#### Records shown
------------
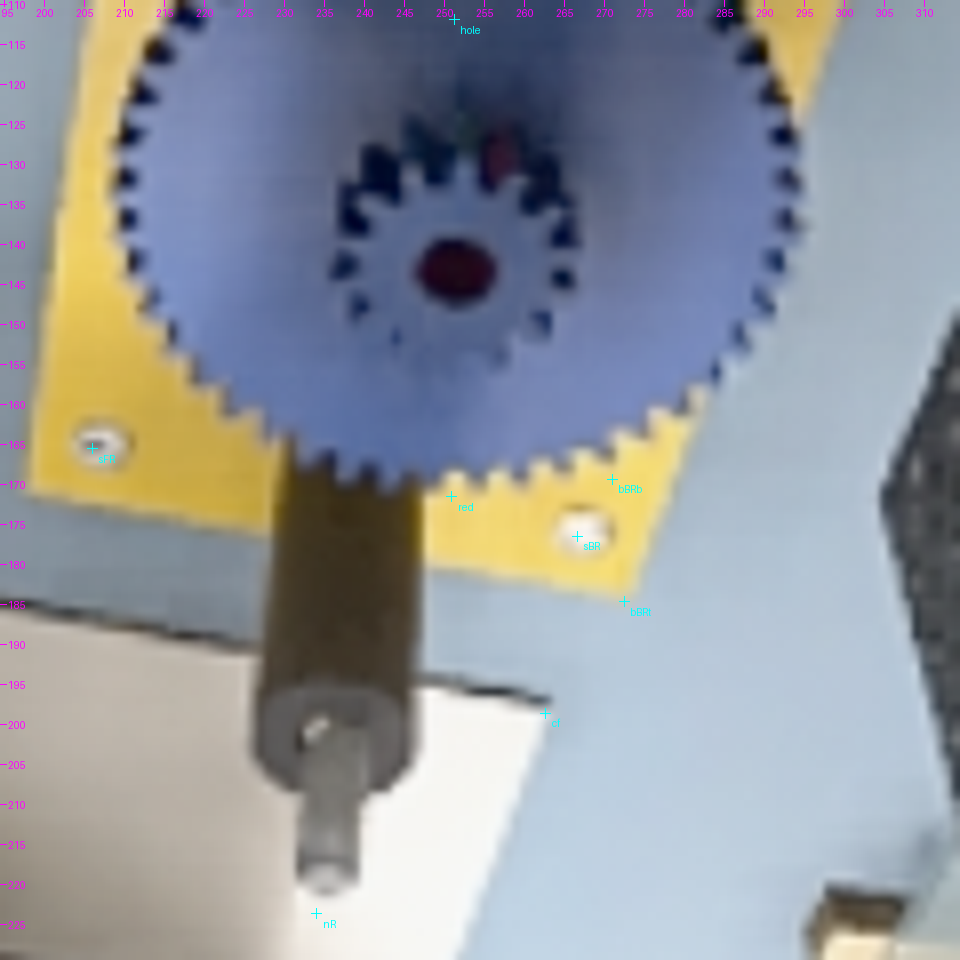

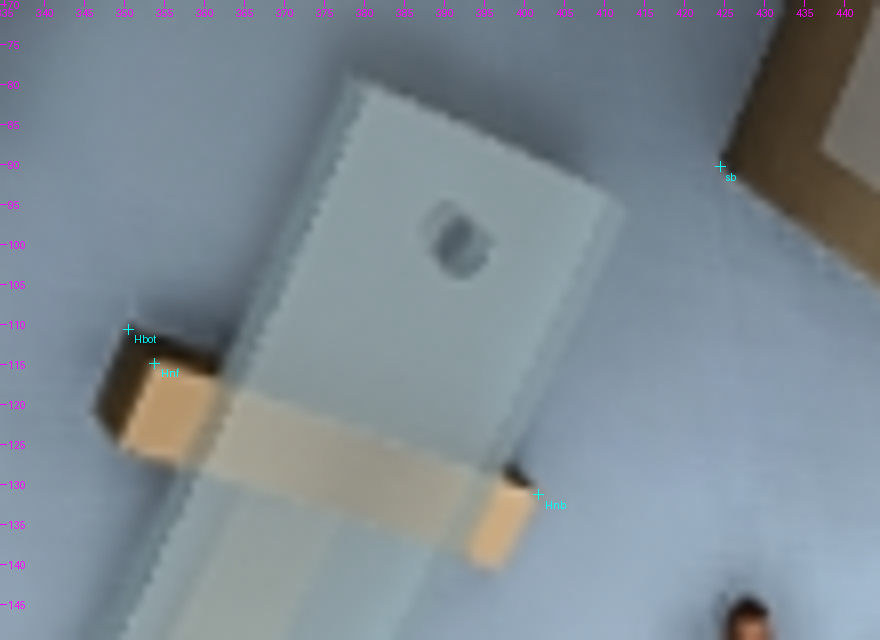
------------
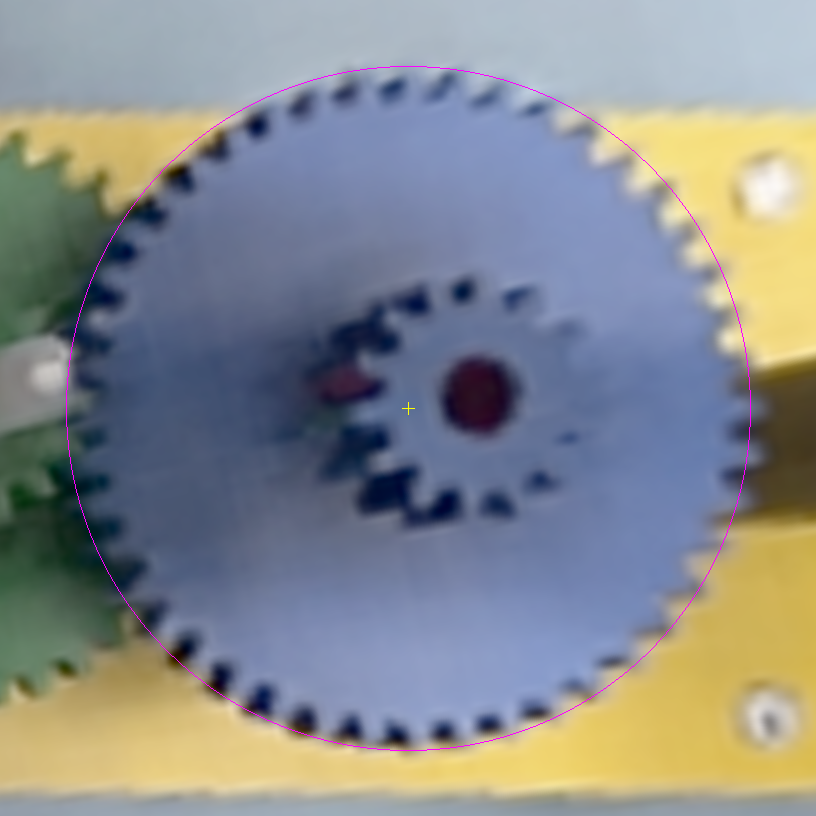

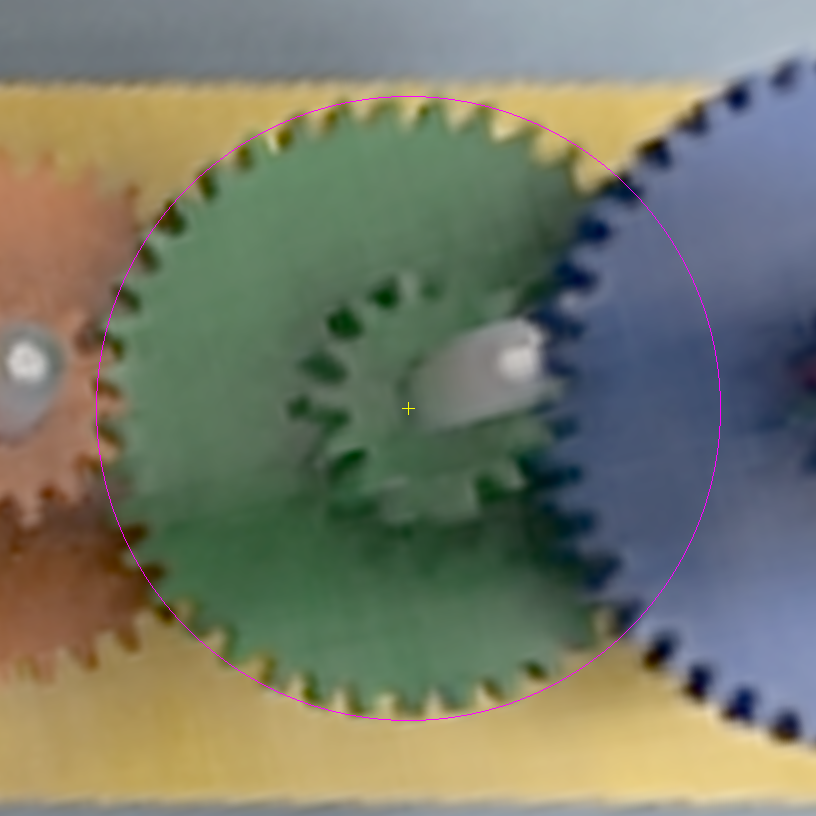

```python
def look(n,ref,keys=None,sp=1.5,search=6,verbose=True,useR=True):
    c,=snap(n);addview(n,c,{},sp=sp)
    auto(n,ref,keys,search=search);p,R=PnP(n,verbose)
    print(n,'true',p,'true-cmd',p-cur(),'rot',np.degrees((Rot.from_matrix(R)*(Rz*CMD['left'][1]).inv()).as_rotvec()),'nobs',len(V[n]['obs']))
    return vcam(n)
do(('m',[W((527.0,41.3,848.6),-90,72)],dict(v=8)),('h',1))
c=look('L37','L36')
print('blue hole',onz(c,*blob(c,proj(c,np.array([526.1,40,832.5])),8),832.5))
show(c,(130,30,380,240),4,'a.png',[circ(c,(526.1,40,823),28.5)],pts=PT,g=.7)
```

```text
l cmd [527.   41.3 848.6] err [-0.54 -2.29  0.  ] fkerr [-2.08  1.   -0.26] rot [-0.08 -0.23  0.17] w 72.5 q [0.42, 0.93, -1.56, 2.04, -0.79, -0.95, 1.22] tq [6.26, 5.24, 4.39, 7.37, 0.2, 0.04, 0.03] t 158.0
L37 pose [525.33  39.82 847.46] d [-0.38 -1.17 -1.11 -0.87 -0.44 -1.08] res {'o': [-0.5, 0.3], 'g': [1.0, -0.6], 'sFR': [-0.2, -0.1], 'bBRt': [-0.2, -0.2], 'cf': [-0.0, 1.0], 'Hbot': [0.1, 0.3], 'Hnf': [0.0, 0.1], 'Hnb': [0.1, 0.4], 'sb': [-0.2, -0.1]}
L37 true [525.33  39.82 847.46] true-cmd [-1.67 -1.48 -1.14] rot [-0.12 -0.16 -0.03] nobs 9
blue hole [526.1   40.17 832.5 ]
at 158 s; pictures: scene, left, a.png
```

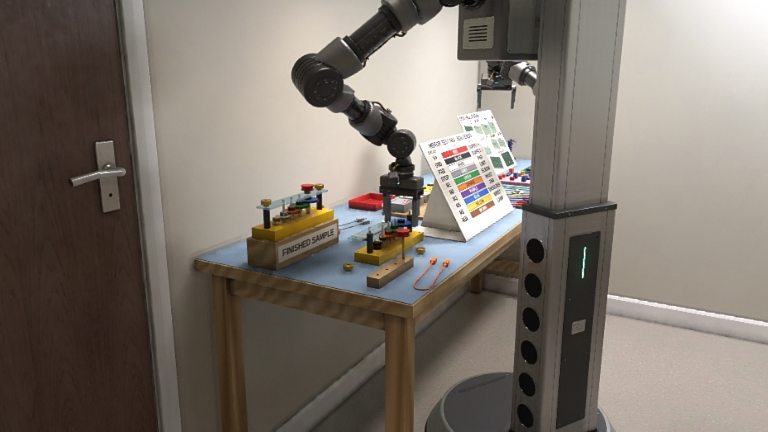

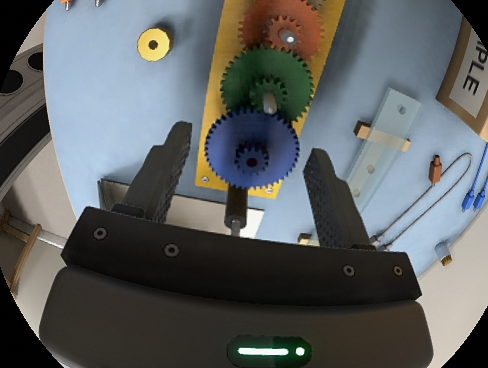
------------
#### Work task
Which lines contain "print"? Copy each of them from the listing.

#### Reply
    print(n,'true',p,'true-cmd',p-cur(),'rot',np.degrees((Rot.from_matrix(R)*(Rz*CMD['left'][1]).inv()).as_rotvec()),'nobs',len(V[n]['obs']))
print('blue hole',onz(c,*blob(c,proj(c,np.array([526.1,40,832.5])),8),832.5))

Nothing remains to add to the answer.